I hated his registered name for lack of imagination. C.L. Dark Knight. I knew I could do better than 'Dark' or 'Knight' or 'Batman' or something stupid like that and always superstitiously agreed that it was lucky to re-name your horses or better the registered name. So I swore that I would think on it and officially rename him the very first day that I rode him; that was my deadline.
We had gotten so far in our manners training and desensitizing and finally came time to get on. The week leading up to this I had been working on a piece of art for a buddy.
I had put more work into this piece of art than any other I had ever done, it was also the largest I had ever finished (11 x 14). I stared into the face of this bay horse for 17.25 hours and wondered a good hundred times what his name was. I gave this piece away in Holbrook which got me thinking of the ranch and Dark and my promise to him. I got to meet this horse in the picture that day, his name was Lonesome and 'Texas' said he was a good horse. I went home and rode Dark that afternoon for the first time after passing by Blue Rooster twice that day where he had almost died previously and marked the occasion by naming him Lonesome.
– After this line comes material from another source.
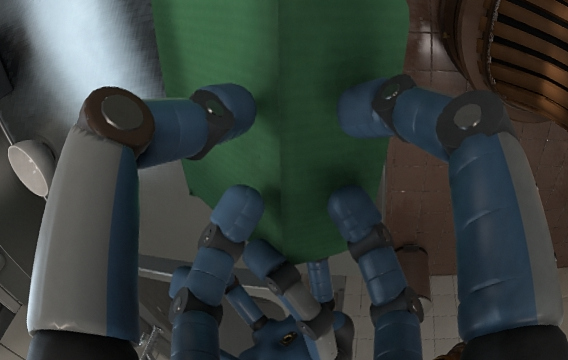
It had not to do with my friend(lets not flatter) and only to do with my accomplishment and love of this piece of art, horses, and the need for a good solid story behind a name, which is now of no consequence.
There is always a story behind every name and this horse seemed to coincide with this era, it only seemed appropriate to keep the story with the horse. That is why. Bitter sweet irony played a part in the continuing coincidental parallel stories down to the week of his death which I will keep to myself.
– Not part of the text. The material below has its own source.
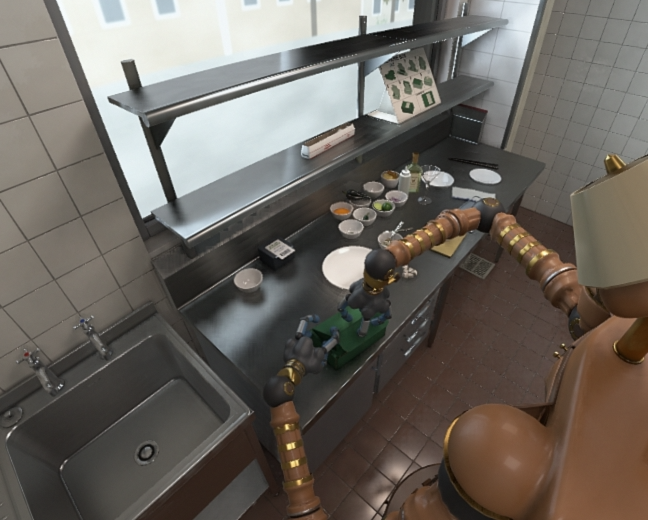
What hurts more than anything is not knowing exactly what happened to my horse. I have had lots of horses come and go, sell and give away but this was the one that you keep, keep until they die of old age nearly 30 years later. What I do know is that something, an animal chased him into and out of his fence. Lonesome was fat and happy. Plenty of food, water, shelter and acres to play on. There is no other reason and a few animals in mind as to why this happened.
He was stunning, he was perfect, he was mine. I fought for this horse at every turn and he repaid me ten fold. He was more than the horses that come and go. As short as his life was, he is not nameless like so many others, literally and figuratively. He will be remembered for the rest of my life. Mission accomplished boy.
Thank you again to Cody. Always there for me even when I have not always been there for him. He has, as I always expected, become an exceptional doctor.